Mas, para as médicas negras, entrar nesse mercado é apenas o primeiro de muitos desafios. Mais de uma dúzia de mulheres negras entrevistadas disseram que frequentemente ouviam comentários de colegas e de pacientes questionando sua credibilidade e enfraquecendo sua autoridade no trabalho. Tais experiências prejudicaram seu senso de confiança e dificultaram o trabalho em equipe, criando tensões que consomem um tempo precioso durante os procedimentos de emergência.

Alguns médicos negros afirmaram achar as microagressões particularmente frustrantes, uma vez que eles dão uma perspectiva inestimável ao atendimento que oferecem. Um estudo de 2018 mostrou que os pacientes negros apresentavam melhor resultado quando eram atendidos por médicos negros e eram mais propensos a concordar com as medidas de cuidado preventivo, como o exame de diabetes e o teste de colesterol.

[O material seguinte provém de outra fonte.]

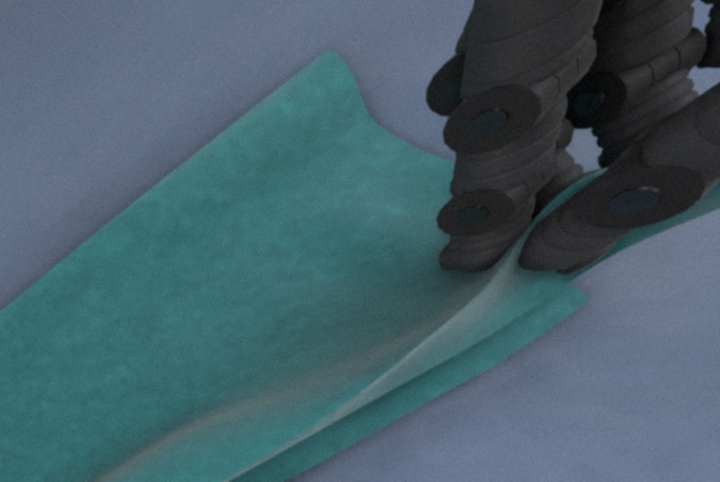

Em maio, quatro médicas negras publicaram um artigo na revista “Annals of Emergency Medicine” sobre as microagressões. As autoras, dra. Melanie Molina, dra. Adaira Landry, dra. Anita Chary e dra. Sherri-Ann Burnett-Bowie, disseram esperar que, ao iluminar o problema, pudessem reduzir a sensação de isolamento que as médicas negras experimentam e obrigar seus colegas brancos a tomar medidas específicas para eliminar o preconceito consciente e o inconsciente.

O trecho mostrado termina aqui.